Simo Tervonen, from independent consultant company, Marsden Jacob, said for some growers, permanent water, through high security or groundwater rights, looked attractive in comparison to being reliant on the temporary market, which peaked this year at $700 a megalitre.
"Some people have spent a small fortune, close to half a million dollars on temporary water in just one year, and we're hearing people say we never want to do that again, I want to drought proof myself more, even though permanent water is expensive, in the long run it's still worthwhile," Mr Tervonen said.
"In NSW Murray and Murrumbidgee you're pretty much guaranteed a 95-97 per cent allocation for high security permanent water year on year, so it's an insurance policy."
Yet, the price tag to enter the permanent water market is nothing to be sneezed at. High security water has been selling on the Murrumbidgee for $7000/ML and Mid Murrumbidgee Zone 3 Alluvial Groundwater recently sold for a record price of $2000/ML.
Griffith irrigators, the Salvestros, crop 12,000 hectares of cotton, wheat and some grapes. Dean Salvestro said a third of his water was permanent, with a mixture of high security and ground water. But, he bought in when the price was more reasonable and he said it was not something he would consider now, despite, the benefits he's seen from holding permanent entitlements.
"We can sign forward contracts for wheat and cotton and attract higher pricing because you have certainty of water," Mr Salvestro said.
"But, the price of high security water is getting to the stage that it's not really viable for a broadacre farmer to own, it's more of a horticultural play."
The high security water price has tripled in some zones over the past five to six years, a trend Marsden Jacob said is mostly due to the increase of permanent plantings.
But Rod Carr of Marsden Jacob said permanent planters don't hold all the cards in the water market.

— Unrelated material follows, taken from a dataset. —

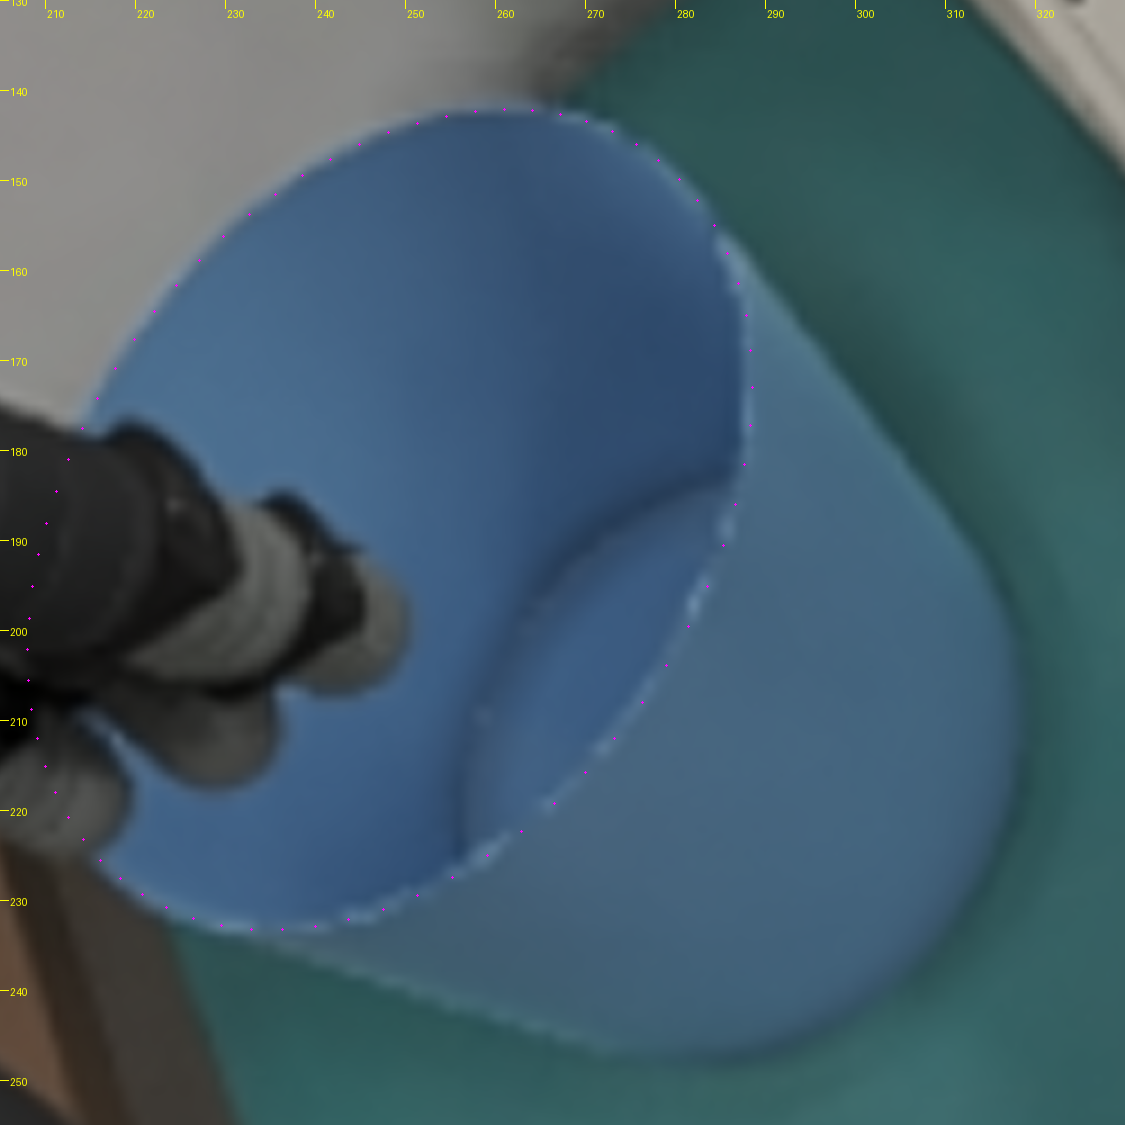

"Permanent planters have the capacity to pay for water, but also have more need for water, because you can't deprive that tree or a vine of water completely, whereas the annual guys have the ability to step in and out of the market," Mr Carr said.

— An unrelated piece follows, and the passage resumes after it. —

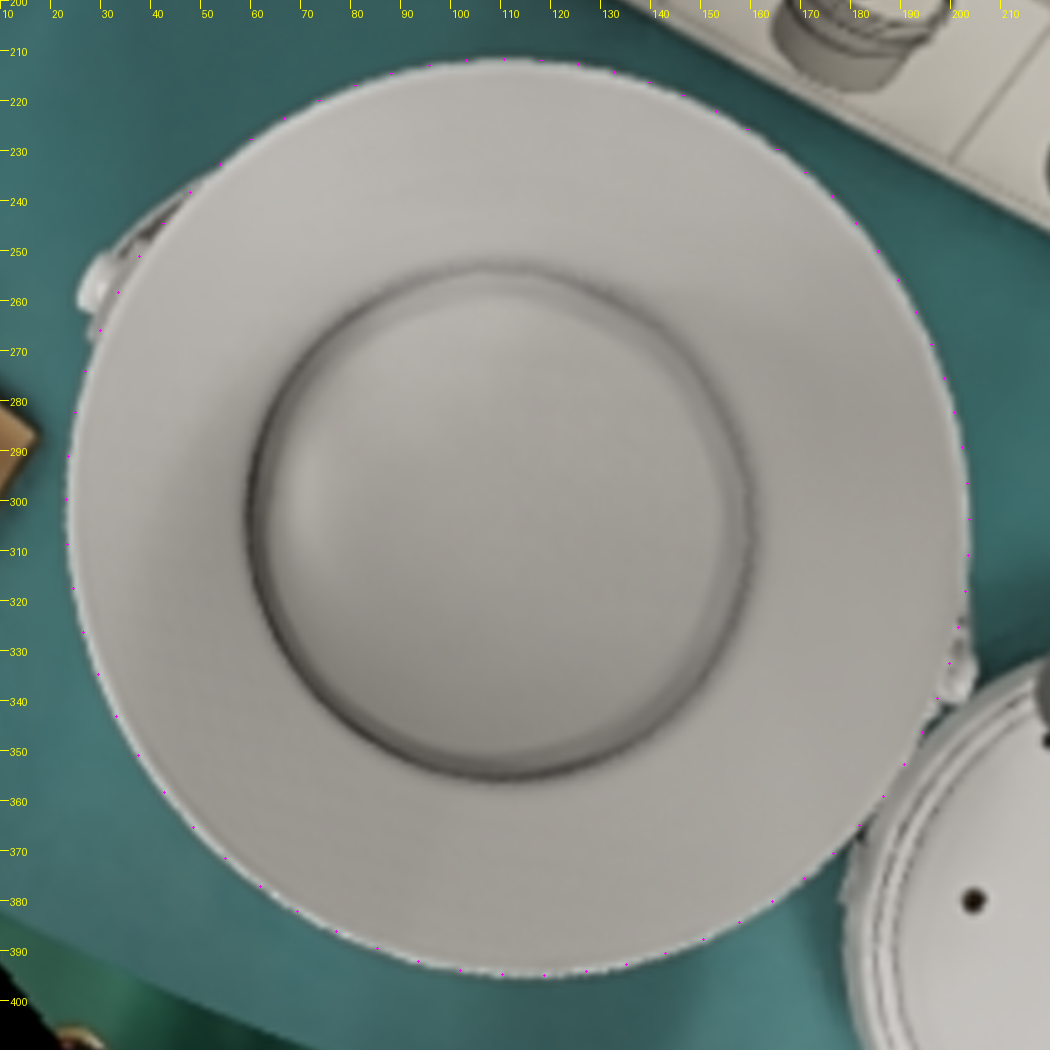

Mr Wilks said some irrigators also have the capacity to step in and out of different water markets.
"Water is nearly without borders now, a lot of irrigators own water across different water sources and different states as a way to manage their risk," Mr Wilks said.
But with trade limits, which markets you can buy into all depends on what zone you're in.
Chris Olszak of water and market advisory firm Aither said some irrigators were looking to sell their general security water rights to finance the purchase of higher reliability water.
"The strongest upward entitlement price pressure over the last year has been for higher reliability entitlements held below the Choke and in the Murrumbidgee," Mr Olszak said.
"Whereas general security prices seem to have declined from their peak or plateaued as a result of limited prospects of immediate returns and concerns about long term reliability and value for money."
Another option for irrigators who want to secure water, but cannot afford to buy permanent entitlements, is leasing high security water rights, usually for a period of three years at a set price. In the NSW Murray and Murrumbidgee valleys, a three year lease was costing about $375-$420/ML. Mr Wilks said most people have eyes wide open when they go into leases.
"If it does rain and temporary water's cheap, well they can increase production, put another field in," Mr Wilks said. "Every lease I've ever done there's been one year where the lease was cheap, one year it was dear and one year it was about right, that's part of the three year thing - it averages out."
Water investors look outside the Murray Darling
Mr Tervonen said although irrigators are beginning to look at permanent water for its investment purposes as well as an insurance policy, it may no longer be an attractive option for hold and sell investors.
"If you were a pure investor, starting from scratch today there would be a very high risk, because they usually look for a six per cent return on investments annually, so if you're buying permanent water at $7000 it's very risky in terms of achieving that return year on year," Mr Tervonen said.
Mr Wilks agreed pure investors were backing away from Murray Darling Basin water.
"When you talk to them about the fluctuations in the water price they often rethink. It was only 2016 that temporary water was $5/ML and I couldn't sell it," Mr Wilks said.
Mr Carr said investors were now looking to buy water outside the Murray Darling Basin, in Queensland or Western Australia. "We get very Murray-Darling Basin centric, but these guys are looking much more broadly than that," Mr Carr said.